Does every independent set spans the space necessarily form a basis?

[LikeMath]

Hi there!

A Hilbert space E is spanned by a set S if E is generated by the element of S.

It is well known that in the finite dimensional case that
S spans E and S is linearly independent set iff the set S form a basis for E.

The question is that true for the infinite dimensional case? Noting that in this case by span we mean the closure of the span.

Thanks in advance
LikeMath

 

[micromass]

What do you mean by "basis" in the infinite-dimensional case??

 

[LikeMath]

What do you mean by "basis" in the infinite-dimensional case??

That is every member of E can be written in a uniquely linear combination of vectors from this basis. I wonder if it "basis" has another definition?

 

[micromass]

That is every member of E can be written in a uniquely linear combination of vectors from this basis. I wonder if it "basis" has another definition?

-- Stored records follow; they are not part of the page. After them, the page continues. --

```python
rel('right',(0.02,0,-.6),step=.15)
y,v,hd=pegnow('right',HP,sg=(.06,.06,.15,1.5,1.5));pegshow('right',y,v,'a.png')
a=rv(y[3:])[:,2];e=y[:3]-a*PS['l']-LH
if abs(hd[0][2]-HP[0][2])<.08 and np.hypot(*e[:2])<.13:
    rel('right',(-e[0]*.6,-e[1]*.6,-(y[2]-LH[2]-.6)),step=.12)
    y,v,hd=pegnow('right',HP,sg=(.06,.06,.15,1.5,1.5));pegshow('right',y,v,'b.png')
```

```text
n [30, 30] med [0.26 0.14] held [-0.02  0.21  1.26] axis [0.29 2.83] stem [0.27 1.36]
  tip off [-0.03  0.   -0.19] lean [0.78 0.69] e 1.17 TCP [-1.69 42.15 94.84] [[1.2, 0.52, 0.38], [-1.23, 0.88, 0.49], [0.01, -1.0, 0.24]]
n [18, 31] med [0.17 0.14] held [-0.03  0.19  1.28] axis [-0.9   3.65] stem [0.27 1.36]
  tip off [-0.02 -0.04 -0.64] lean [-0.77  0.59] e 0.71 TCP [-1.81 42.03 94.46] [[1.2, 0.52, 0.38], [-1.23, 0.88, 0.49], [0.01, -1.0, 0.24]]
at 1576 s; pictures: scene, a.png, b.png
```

That is commonly called a Hamel basis in infinite dimensional vector spaces.

Something that spans the set and is linearly independent is indeed a Hamel basis.

However, if you change the means of span to mean "the closure of the span", then this is not true anymore. For example, in $\ell^2$, the vectors

$(1,0,0,0,...),~(0,1,0,0,...),~(0,0,1,0,...),...$

are linearly independent and the closure of the span is $\ell^2$. But it is not a Hamel basis. (however, it is a Schauder basis and an orthonormal basis).

 

[LikeMath]

Ah ok, now I understand your point. In my question I mean Schauder basis (not the Hamel basis).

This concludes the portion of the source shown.